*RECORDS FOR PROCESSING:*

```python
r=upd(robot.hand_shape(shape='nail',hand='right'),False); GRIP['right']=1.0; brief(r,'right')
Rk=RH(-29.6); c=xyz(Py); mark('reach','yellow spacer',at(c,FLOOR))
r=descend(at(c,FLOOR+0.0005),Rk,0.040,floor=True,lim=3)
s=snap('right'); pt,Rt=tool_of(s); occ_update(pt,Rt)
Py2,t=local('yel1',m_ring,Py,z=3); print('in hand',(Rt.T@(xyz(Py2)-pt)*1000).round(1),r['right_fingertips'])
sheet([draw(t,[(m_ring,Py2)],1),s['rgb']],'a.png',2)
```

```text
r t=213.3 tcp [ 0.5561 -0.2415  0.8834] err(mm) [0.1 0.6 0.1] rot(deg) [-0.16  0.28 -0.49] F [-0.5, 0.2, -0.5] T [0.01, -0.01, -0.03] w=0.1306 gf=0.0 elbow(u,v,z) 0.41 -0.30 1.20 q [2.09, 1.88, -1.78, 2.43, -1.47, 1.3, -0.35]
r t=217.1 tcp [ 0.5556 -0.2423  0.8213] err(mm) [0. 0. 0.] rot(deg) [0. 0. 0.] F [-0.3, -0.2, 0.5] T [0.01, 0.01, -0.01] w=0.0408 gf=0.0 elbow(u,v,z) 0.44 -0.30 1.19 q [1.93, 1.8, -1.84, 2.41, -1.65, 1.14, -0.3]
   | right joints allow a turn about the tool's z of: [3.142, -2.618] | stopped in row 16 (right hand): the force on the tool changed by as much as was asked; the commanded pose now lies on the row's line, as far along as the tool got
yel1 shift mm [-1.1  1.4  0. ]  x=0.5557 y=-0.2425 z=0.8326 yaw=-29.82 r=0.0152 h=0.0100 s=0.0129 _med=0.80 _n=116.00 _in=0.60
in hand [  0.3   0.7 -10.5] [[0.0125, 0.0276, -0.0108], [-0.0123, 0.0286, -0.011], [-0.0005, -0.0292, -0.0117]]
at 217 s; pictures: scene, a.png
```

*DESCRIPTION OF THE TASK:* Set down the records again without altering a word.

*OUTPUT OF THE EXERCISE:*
```python
r=upd(robot.hand_shape(shape='nail',hand='right'),False); GRIP['right']=1.0; brief(r,'right')
Rk=RH(-29.6); c=xyz(Py); mark('reach','yellow spacer',at(c,FLOOR))
r=descend(at(c,FLOOR+0.0005),Rk,0.040,floor=True,lim=3)
s=snap('right'); pt,Rt=tool_of(s); occ_update(pt,Rt)
Py2,t=local('yel1',m_ring,Py,z=3); print('in hand',(Rt.T@(xyz(Py2)-pt)*1000).round(1),r['right_fingertips'])
sheet([draw(t,[(m_ring,Py2)],1),s['rgb']],'a.png',2)
```

```text
r t=213.3 tcp [ 0.5561 -0.2415  0.8834] err(mm) [0.1 0.6 0.1] rot(deg) [-0.16  0.28 -0.49] F [-0.5, 0.2, -0.5] T [0.01, -0.01, -0.03] w=0.1306 gf=0.0 elbow(u,v,z) 0.41 -0.30 1.20 q [2.09, 1.88, -1.78, 2.43, -1.47, 1.3, -0.35]
r t=217.1 tcp [ 0.5556 -0.2423  0.8213] err(mm) [0. 0. 0.] rot(deg) [0. 0. 0.] F [-0.3, -0.2, 0.5] T [0.01, 0.01, -0.01] w=0.0408 gf=0.0 elbow(u,v,z) 0.44 -0.30 1.19 q [1.93, 1.8, -1.84, 2.41, -1.65, 1.14, -0.3]
   | right joints allow a turn about the tool's z of: [3.142, -2.618] | stopped in row 16 (right hand): the force on the tool changed by as much as was asked; the commanded pose now lies on the row's line, as far along as the tool got
yel1 shift mm [-1.1  1.4  0. ]  x=0.5557 y=-0.2425 z=0.8326 yaw=-29.82 r=0.0152 h=0.0100 s=0.0129 _med=0.80 _n=116.00 _in=0.60
in hand [  0.3   0.7 -10.5] [[0.0125, 0.0276, -0.0108], [-0.0123, 0.0286, -0.011], [-0.0005, -0.0292, -0.0117]]
at 217 s; pictures: scene, a.png
```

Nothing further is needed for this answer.